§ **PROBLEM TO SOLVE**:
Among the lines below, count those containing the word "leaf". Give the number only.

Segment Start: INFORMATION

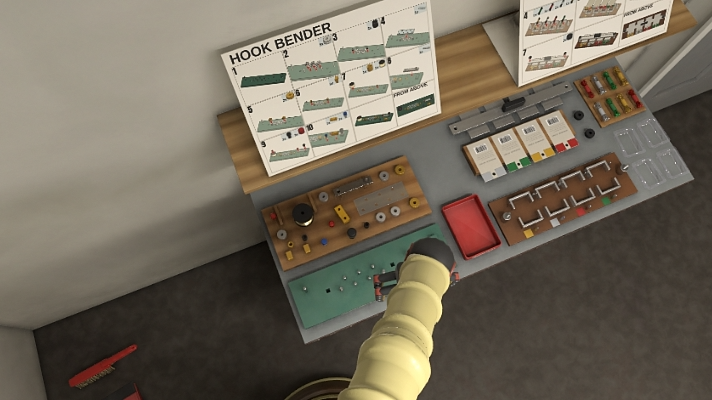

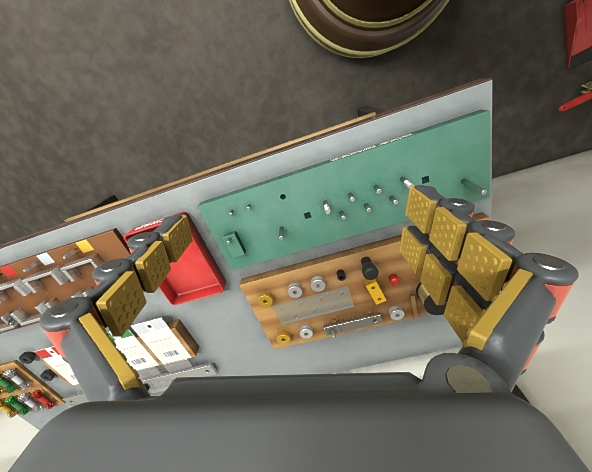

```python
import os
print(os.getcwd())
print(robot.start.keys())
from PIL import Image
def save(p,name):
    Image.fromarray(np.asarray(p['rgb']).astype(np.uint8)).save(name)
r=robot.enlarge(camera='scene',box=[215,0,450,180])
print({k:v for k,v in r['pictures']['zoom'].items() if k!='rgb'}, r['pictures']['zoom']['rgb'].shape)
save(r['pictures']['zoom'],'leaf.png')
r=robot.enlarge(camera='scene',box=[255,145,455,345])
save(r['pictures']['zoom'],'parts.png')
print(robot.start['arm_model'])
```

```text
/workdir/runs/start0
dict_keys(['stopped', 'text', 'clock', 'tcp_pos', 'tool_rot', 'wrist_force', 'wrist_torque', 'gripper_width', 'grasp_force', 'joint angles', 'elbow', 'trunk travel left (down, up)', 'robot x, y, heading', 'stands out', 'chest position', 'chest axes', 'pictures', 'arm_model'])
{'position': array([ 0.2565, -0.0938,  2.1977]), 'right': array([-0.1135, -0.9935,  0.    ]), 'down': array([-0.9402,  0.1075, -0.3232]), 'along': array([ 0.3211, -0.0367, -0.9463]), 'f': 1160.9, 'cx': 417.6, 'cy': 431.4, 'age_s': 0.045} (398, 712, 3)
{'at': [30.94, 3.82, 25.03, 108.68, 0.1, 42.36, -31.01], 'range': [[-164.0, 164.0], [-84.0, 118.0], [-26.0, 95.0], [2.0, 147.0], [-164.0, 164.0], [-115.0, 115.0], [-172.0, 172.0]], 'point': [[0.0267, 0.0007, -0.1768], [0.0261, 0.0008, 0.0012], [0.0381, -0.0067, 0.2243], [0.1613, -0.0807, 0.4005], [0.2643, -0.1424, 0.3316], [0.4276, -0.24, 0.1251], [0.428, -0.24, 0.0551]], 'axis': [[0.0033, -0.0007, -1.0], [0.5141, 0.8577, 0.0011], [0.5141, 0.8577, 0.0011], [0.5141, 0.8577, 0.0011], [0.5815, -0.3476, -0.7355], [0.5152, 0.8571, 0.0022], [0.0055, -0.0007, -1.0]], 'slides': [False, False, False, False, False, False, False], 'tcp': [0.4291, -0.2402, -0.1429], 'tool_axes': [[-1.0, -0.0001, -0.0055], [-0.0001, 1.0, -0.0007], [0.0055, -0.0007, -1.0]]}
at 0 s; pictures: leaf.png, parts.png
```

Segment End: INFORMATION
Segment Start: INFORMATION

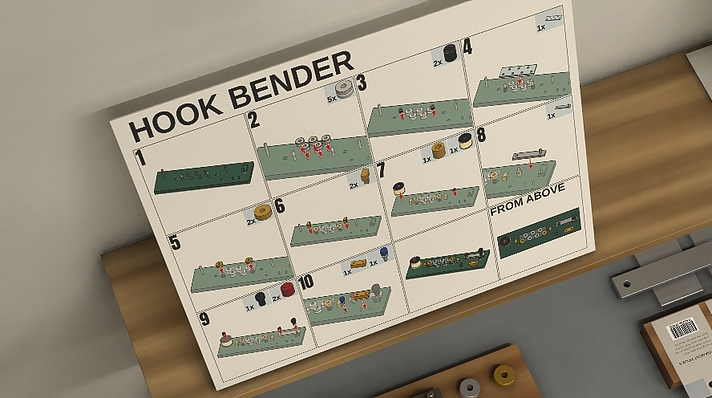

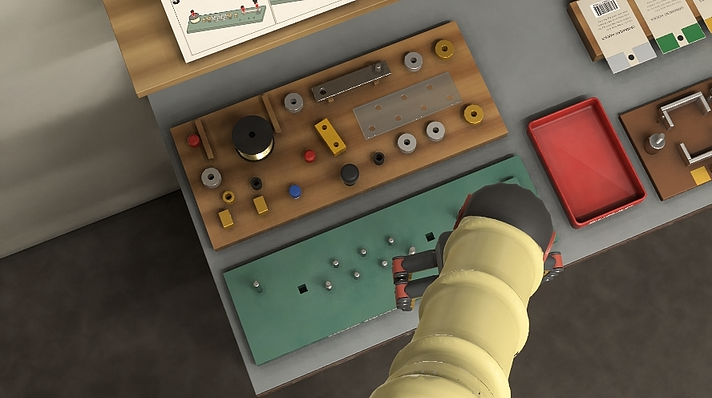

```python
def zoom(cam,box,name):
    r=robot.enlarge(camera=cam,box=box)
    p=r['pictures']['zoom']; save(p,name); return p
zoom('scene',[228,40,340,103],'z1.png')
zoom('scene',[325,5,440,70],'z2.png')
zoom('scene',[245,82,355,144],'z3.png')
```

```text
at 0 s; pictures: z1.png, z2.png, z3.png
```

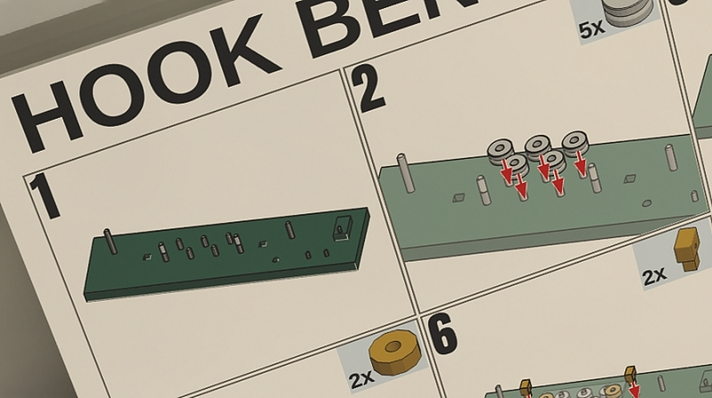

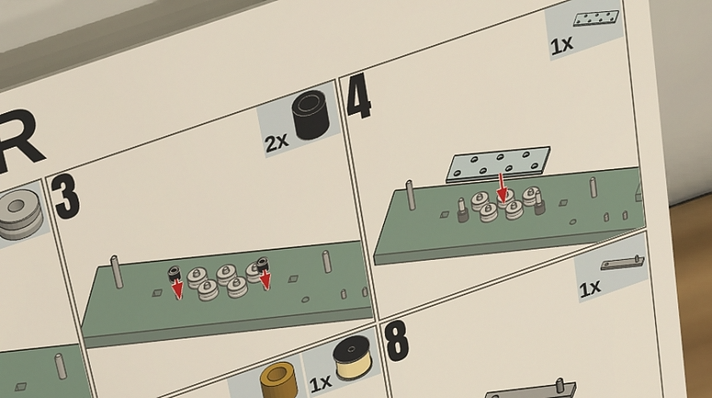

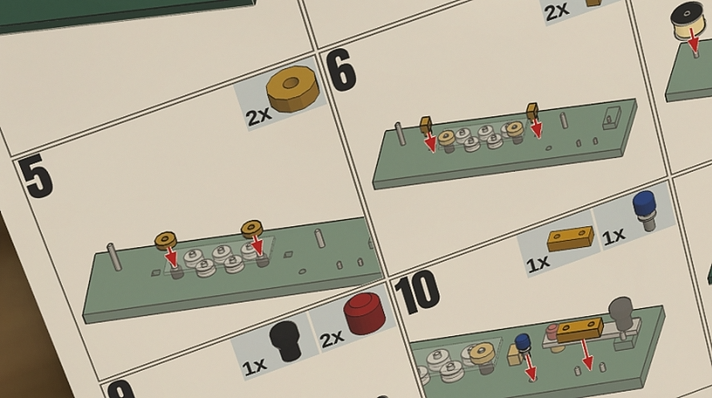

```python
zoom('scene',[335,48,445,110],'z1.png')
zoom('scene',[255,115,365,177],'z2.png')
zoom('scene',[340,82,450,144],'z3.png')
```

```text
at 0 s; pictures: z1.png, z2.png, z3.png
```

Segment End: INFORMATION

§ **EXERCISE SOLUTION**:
2